Sunday, August 10, 2025

Three Beautiful Things 08-09-2025: The Perils of Perfectionism Are On My Mind

 1. Online, its title is "The Pain of Perfectionism". In the hard copy August 11, 2025 issue of The New Yorker, it's titled "Enemy of the Good". It's an article by Leslie Jamison in which she interviews and discusses the work of two psychology specialists, Gordon Flett and Paul Hewitt, whose life work has focused on the problem of perfectionism.

On our sibling outing to Clark Fork, the subject of perfectionism came up and we discussed it in relation to how it can contribute to crippling chronic clinical depression. 

I was blown away by the timing of this New Yorker article arriving in my mailbox Friday and was grateful for how it added to my meager understanding of perfectionism and how Christy, Carol, and I were right on the money in ways we discussed it in the car. 

Flett and Hewitt's work goes back over thirty years. Rather than go into detail about it in this blog post, I'll just say that perfectionism contributes to mental illness, physical ailments, and suicide rates. 

I came away from this article assured of what I've contemplated in the past: perfectionism is a demon.

If you'd like to read this article, I can email you a PDF copy of it, or I can send it to you through Facebook Messenger. I cannot text it to you. 

I don't know if this article is behind a paywall. If you'd like to check it out, here's the link: https://tinyurl.com/v6rpvmsf

2. As I read this article, I realized that I've been more plagued by people I thought (rightly or wrongly) expected perfection from me than by perfectionist tendencies within myself. 

I'll leave it at that, except to say that feeling these expectations from others (whether they had them or not) has never done me a lick of good. 

3. I also thought today about how, when I was working, I grew increasingly resistant to the idea of rigor. I guess I began to think that possibly rigor, making high demands on students, might be an enemy of the good.
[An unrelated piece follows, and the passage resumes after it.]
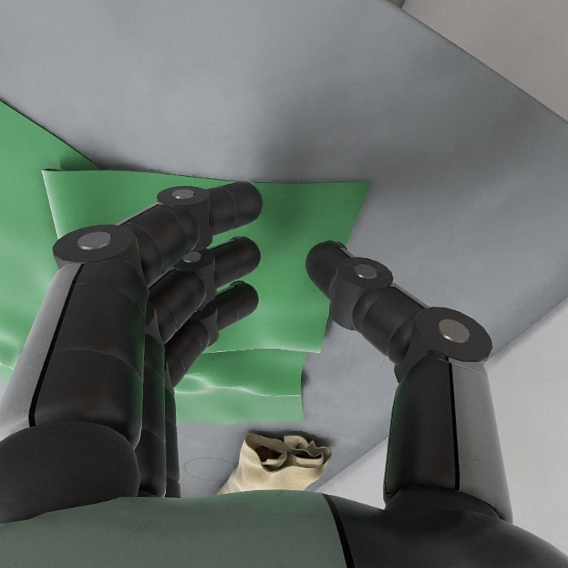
Couldn't students learn and perform well, I used to wonder, without the pressure of rigorous demands on them? 

I suppose some of this questioning had to do with the ways that enforcing rigor, given my personality, didn't come to me readily.  
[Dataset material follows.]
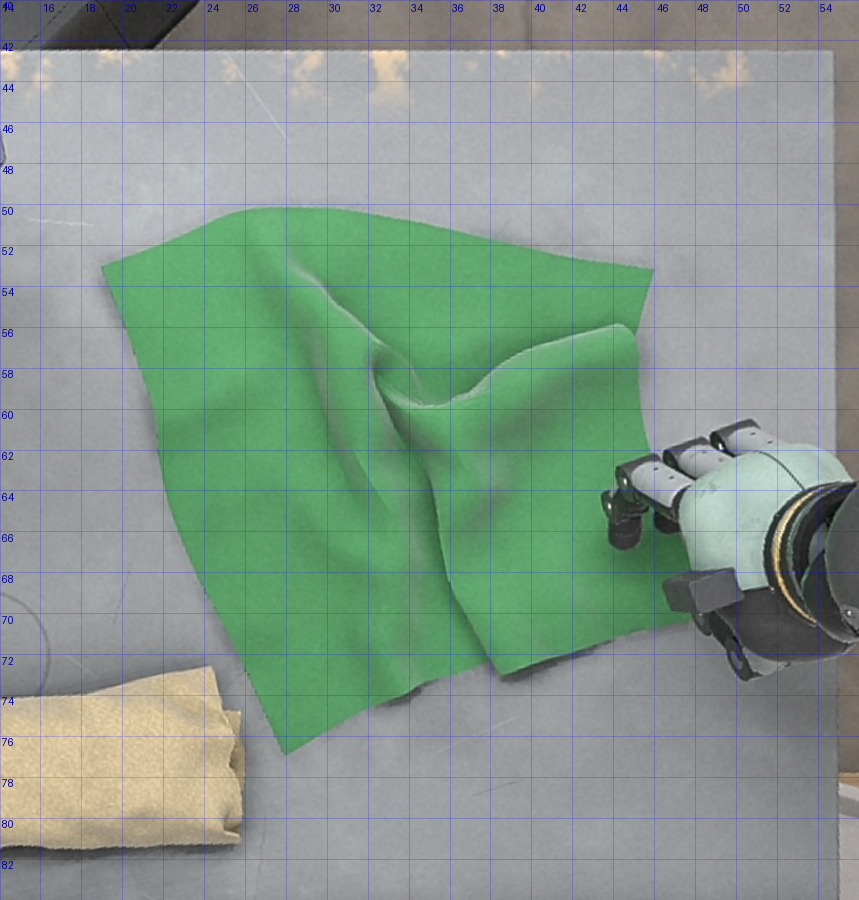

About thirty years ago, I first read the poem "Her Right Eye Catches the Lavender" and as Gerald Sterns' poem develops, the speaker of the poem self-reflects and asks: 

Why did is take so long
for me to get lenient?

From that point forward, that question repeated itself constantly inside me. 
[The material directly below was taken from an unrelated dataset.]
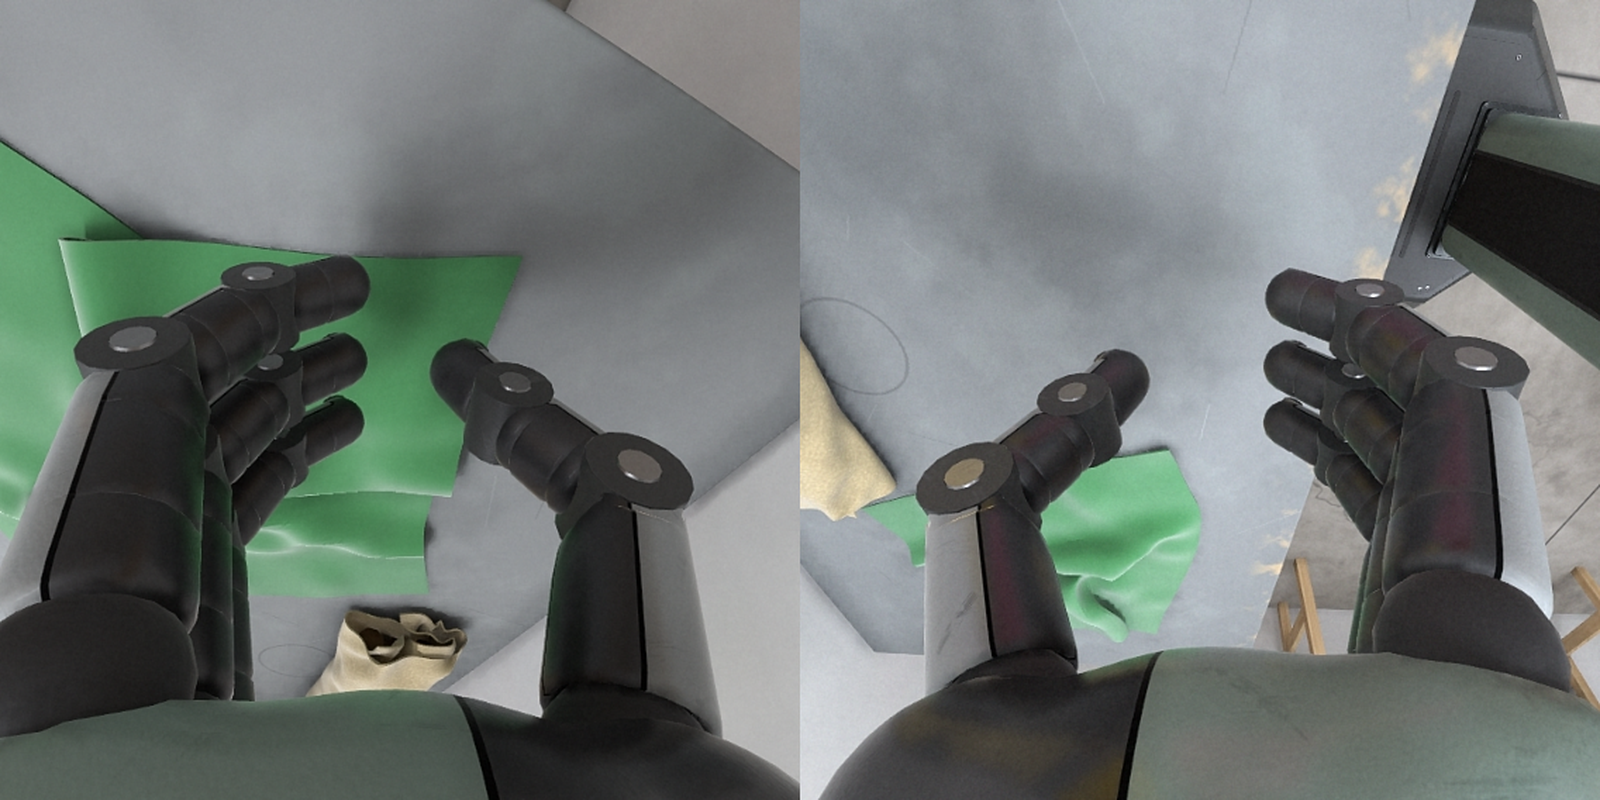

Oh, for sure, I backslid into not being lenient from time to time, but much more than rigor, being lenient came to govern how I approached my work and my relationships with my students. 

I hoped back then that I could convince my students to be lenient with themselves as writers. I used to encourage them to sin boldly. Let it rip. I always thought I could help students more who were not cautious as they wrote than if they wrote cautiously. 

They didn't need me to expect perfection.